- Born: Prabodh Bechardas Pandit 23 June 1923 Vala, Bhavnagar district, Gujarat
- Died: 28 November 1975 (aged 52)
- Education: Master of Arts; PhD;
- Alma mater: Bharatiya Vidya Bhavan; School of Oriental and African Studies;
- Occupation: Linguist
- Writing career
- Language: Gujarati
- Notable work: Gujarati Bhashanun Dhvaniswarup ane Dhvani-Parivartan (1966);
- Notable awards: Sahitya Akademi Award (1967); Ranjitram Suvarna Chandrak (1973);

Academic work
- Doctoral students: Yogendra Vyas

Signature

= Prabodh Pandit =

Indian linguist

Prabodh Bechardas Pandit (23 June 1923 – 28 November 1975) was an Indian linguist from Gujarat, India. He published a total of ten books in the Gujarati language, along with many research papers published in various journals. In 1967, he received the Sahitya Akademi Award, and in 1973, the Ranjitram Suvarna Chandrak, for his contribution to the study of Gujarati language and linguistics.

==Biography==
Pandit was born on 23 June 1923, in Vala, a village in the Bhavnagar district of Gujarat. He studied at various institutions, including Pritamnagar municipal school of Ahmedabad and Amreli. He matriculated in 1939 from the Navchetan High School, Ahmedabad. He initially missed out on graduate studies due to participating in the Indian independence movement of 1942, which led to him being jailed for six months. He later completed his Bachelor of Arts in 1944 in the Sanskrit and Ardhamagadhi languages, then attained his Master of Arts at Bharatiya Vidya Bhavan in 1946 in Sanskrit and Linguistics. Later, he went to London and joined the School of Oriental and African Studies, where he worked under the guidance of linguist Ralph Lilley Turner for his doctorate. There, he obtained his Ph.D. in 1950 for his research on Shadavashyak-balavabodhvritti. His interest in linguistics brought him into contact with Jules Bloch, who inspired him to study various Indian dialects.

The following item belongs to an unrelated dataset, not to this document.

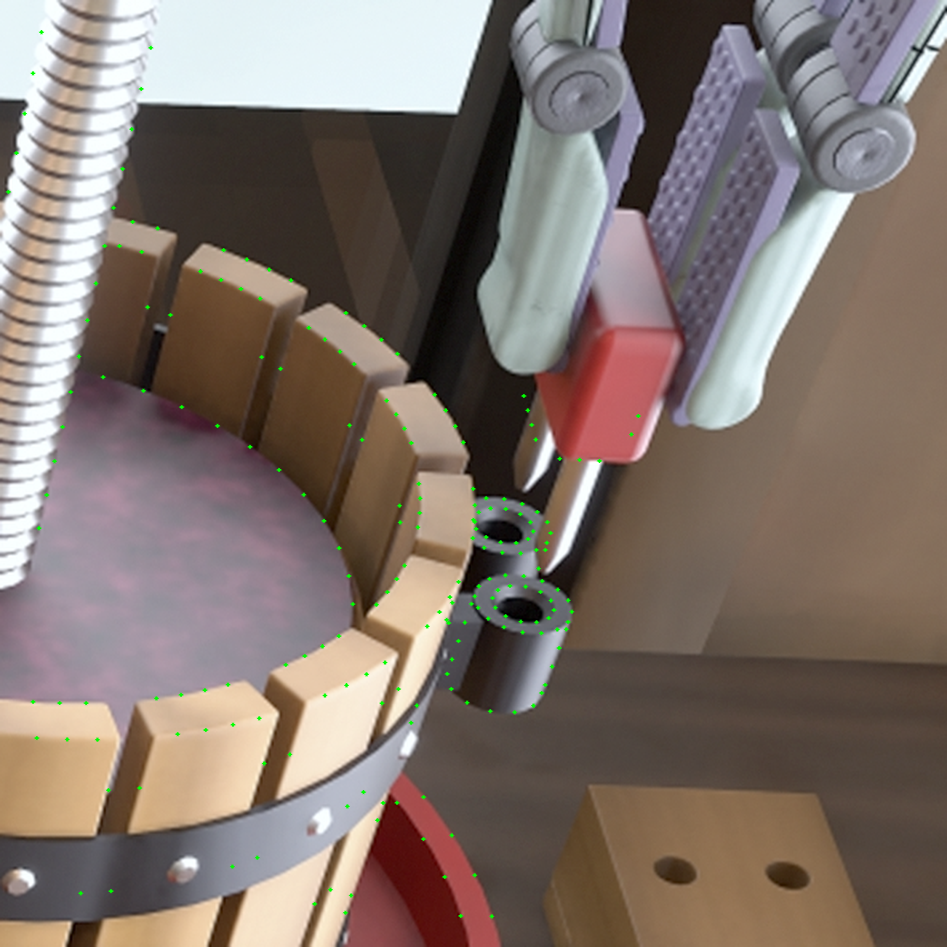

After returning to India, Pandit joined the L.D. Arts College, Ahmedabad, as a lecturer in Sanskrit. In 1957, he transferred to the Gujarat University as a Reader in the Linguistics department. From 1964 to 1965 he taught at the Deccan College, Pune. In 1967, he went to Delhi and joined Delhi University as a lecturer of Linguistics where he remained until 1975. During this time he taught as a visiting lecturer at several academic institutions including the Michigan, Nairobi, Berkeley, and Cornell's respective universities.

==Works==
Pandit is considered to be one of the pioneers in Gujarati linguistics and sociolinguistic studies in India.

He published a total of ten books in the Gujarati language along with many research papers published in various journals. His most significant works are Prakrit Bhasha (1954), (/ɛ/) and (/ɔ/) in Gujarati (1955), Nasalization, Aspiration and Murmur in Gujarati (1957), Historical Phonology of Gujarati Vowels (1961), Borrowing: A Study of Linguistic Expression of Social Distance (1961), Gujarati Bhashanun Dhvaniswarup ane Dhvani-Parivartan (1966), Phonemic and Morphemic Frequencies of the Gujarati Language (1968), Some Observations Studies in Speech Analysis (1971) and Language in Plural Society (1976).

Prabodh Pandit also wrote a book on India, India as a sociolinguistic area.

==Awards==
His book Gujarati Bhashanun Dhvaniswarup ane Dhvani-Parivartan received the Sahitya Akademi Award in 1967. He also received Ranjitram Suvarna Chandrak in 1973 for his contribution to the study of Gujarati language and linguistics.